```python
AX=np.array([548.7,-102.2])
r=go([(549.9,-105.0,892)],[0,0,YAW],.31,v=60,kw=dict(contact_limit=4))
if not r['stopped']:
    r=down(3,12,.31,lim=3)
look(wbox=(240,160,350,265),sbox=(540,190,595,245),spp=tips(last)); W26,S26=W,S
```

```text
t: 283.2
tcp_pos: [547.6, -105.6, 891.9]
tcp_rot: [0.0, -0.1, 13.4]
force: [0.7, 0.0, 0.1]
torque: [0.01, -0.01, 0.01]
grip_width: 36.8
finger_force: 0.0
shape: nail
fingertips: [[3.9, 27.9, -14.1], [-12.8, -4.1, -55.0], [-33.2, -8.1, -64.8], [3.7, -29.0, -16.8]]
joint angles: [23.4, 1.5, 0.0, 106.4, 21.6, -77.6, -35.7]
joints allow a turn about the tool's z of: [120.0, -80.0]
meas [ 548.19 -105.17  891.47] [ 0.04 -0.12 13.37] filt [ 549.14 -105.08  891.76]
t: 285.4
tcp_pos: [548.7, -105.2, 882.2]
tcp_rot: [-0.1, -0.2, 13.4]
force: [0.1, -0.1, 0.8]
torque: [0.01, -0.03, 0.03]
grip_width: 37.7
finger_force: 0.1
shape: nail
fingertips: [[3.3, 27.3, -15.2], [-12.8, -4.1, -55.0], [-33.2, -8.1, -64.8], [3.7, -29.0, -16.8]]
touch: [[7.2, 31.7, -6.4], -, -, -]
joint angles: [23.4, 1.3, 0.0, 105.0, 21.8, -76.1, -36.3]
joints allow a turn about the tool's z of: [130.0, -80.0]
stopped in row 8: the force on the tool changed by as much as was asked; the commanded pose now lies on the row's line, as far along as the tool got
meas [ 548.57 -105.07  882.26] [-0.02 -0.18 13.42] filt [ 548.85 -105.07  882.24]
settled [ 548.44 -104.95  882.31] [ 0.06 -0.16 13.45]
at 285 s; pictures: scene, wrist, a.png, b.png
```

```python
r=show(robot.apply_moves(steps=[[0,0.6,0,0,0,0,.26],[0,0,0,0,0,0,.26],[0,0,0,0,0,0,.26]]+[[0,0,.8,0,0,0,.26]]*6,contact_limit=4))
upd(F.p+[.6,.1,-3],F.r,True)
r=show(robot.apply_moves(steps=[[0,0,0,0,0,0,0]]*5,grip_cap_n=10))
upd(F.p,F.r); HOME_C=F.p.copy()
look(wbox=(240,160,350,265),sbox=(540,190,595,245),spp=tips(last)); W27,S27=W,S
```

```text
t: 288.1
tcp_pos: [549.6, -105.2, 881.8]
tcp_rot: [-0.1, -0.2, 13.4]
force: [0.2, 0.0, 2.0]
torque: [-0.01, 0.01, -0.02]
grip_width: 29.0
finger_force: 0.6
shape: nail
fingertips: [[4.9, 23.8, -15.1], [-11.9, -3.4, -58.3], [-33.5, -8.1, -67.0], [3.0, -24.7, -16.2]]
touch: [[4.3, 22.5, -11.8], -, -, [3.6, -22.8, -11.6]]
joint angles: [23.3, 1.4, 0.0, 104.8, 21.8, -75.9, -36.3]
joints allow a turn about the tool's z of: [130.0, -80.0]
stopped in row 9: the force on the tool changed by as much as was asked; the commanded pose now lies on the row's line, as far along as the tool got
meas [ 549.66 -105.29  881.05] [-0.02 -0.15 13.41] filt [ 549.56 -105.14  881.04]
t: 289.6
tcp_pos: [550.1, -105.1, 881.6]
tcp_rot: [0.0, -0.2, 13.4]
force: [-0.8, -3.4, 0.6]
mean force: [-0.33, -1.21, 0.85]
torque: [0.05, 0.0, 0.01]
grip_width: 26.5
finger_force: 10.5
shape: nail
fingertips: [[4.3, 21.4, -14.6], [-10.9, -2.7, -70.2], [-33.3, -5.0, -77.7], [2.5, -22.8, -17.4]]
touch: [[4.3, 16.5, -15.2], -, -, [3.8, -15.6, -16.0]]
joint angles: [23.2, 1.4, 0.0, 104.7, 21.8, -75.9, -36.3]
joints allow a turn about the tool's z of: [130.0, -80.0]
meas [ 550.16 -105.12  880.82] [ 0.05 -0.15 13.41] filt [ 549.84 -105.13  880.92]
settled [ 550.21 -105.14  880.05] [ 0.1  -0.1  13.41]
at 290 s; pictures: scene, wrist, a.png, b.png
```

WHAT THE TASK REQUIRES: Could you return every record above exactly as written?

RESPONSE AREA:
```python
AX=np.array([548.7,-102.2])
r=go([(549.9,-105.0,892)],[0,0,YAW],.31,v=60,kw=dict(contact_limit=4))
if not r['stopped']:
    r=down(3,12,.31,lim=3)
look(wbox=(240,160,350,265),sbox=(540,190,595,245),spp=tips(last)); W26,S26=W,S
```

```text
t: 283.2
tcp_pos: [547.6, -105.6, 891.9]
tcp_rot: [0.0, -0.1, 13.4]
force: [0.7, 0.0, 0.1]
torque: [0.01, -0.01, 0.01]
grip_width: 36.8
finger_force: 0.0
shape: nail
fingertips: [[3.9, 27.9, -14.1], [-12.8, -4.1, -55.0], [-33.2, -8.1, -64.8], [3.7, -29.0, -16.8]]
joint angles: [23.4, 1.5, 0.0, 106.4, 21.6, -77.6, -35.7]
joints allow a turn about the tool's z of: [120.0, -80.0]
meas [ 548.19 -105.17  891.47] [ 0.04 -0.12 13.37] filt [ 549.14 -105.08  891.76]
t: 285.4
tcp_pos: [548.7, -105.2, 882.2]
tcp_rot: [-0.1, -0.2, 13.4]
force: [0.1, -0.1, 0.8]
torque: [0.01, -0.03, 0.03]
grip_width: 37.7
finger_force: 0.1
shape: nail
fingertips: [[3.3, 27.3, -15.2], [-12.8, -4.1, -55.0], [-33.2, -8.1, -64.8], [3.7, -29.0, -16.8]]
touch: [[7.2, 31.7, -6.4], -, -, -]
joint angles: [23.4, 1.3, 0.0, 105.0, 21.8, -76.1, -36.3]
joints allow a turn about the tool's z of: [130.0, -80.0]
stopped in row 8: the force on the tool changed by as much as was asked; the commanded pose now lies on the row's line, as far along as the tool got
meas [ 548.57 -105.07  882.26] [-0.02 -0.18 13.42] filt [ 548.85 -105.07  882.24]
settled [ 548.44 -104.95  882.31] [ 0.06 -0.16 13.45]
at 285 s; pictures: scene, wrist, a.png, b.png
```

```python
r=show(robot.apply_moves(steps=[[0,0.6,0,0,0,0,.26],[0,0,0,0,0,0,.26],[0,0,0,0,0,0,.26]]+[[0,0,.8,0,0,0,.26]]*6,contact_limit=4))
upd(F.p+[.6,.1,-3],F.r,True)
r=show(robot.apply_moves(steps=[[0,0,0,0,0,0,0]]*5,grip_cap_n=10))
upd(F.p,F.r); HOME_C=F.p.copy()
look(wbox=(240,160,350,265),sbox=(540,190,595,245),spp=tips(last)); W27,S27=W,S
```

```text
t: 288.1
tcp_pos: [549.6, -105.2, 881.8]
tcp_rot: [-0.1, -0.2, 13.4]
force: [0.2, 0.0, 2.0]
torque: [-0.01, 0.01, -0.02]
grip_width: 29.0
finger_force: 0.6
shape: nail
fingertips: [[4.9, 23.8, -15.1], [-11.9, -3.4, -58.3], [-33.5, -8.1, -67.0], [3.0, -24.7, -16.2]]
touch: [[4.3, 22.5, -11.8], -, -, [3.6, -22.8, -11.6]]
joint angles: [23.3, 1.4, 0.0, 104.8, 21.8, -75.9, -36.3]
joints allow a turn about the tool's z of: [130.0, -80.0]
stopped in row 9: the force on the tool changed by as much as was asked; the commanded pose now lies on the row's line, as far along as the tool got
meas [ 549.66 -105.29  881.05] [-0.02 -0.15 13.41] filt [ 549.56 -105.14  881.04]
t: 289.6
tcp_pos: [550.1, -105.1, 881.6]
tcp_rot: [0.0, -0.2, 13.4]
force: [-0.8, -3.4, 0.6]
mean force: [-0.33, -1.21, 0.85]
torque: [0.05, 0.0, 0.01]
grip_width: 26.5
finger_force: 10.5
shape: nail
fingertips: [[4.3, 21.4, -14.6], [-10.9, -2.7, -70.2], [-33.3, -5.0, -77.7], [2.5, -22.8, -17.4]]
touch: [[4.3, 16.5, -15.2], -, -, [3.8, -15.6, -16.0]]
joint angles: [23.2, 1.4, 0.0, 104.7, 21.8, -75.9, -36.3]
joints allow a turn about the tool's z of: [130.0, -80.0]
meas [ 550.16 -105.12  880.82] [ 0.05 -0.15 13.41] filt [ 549.84 -105.13  880.92]
settled [ 550.21 -105.14  880.05] [ 0.1  -0.1  13.41]
at 290 s; pictures: scene, wrist, a.png, b.png
```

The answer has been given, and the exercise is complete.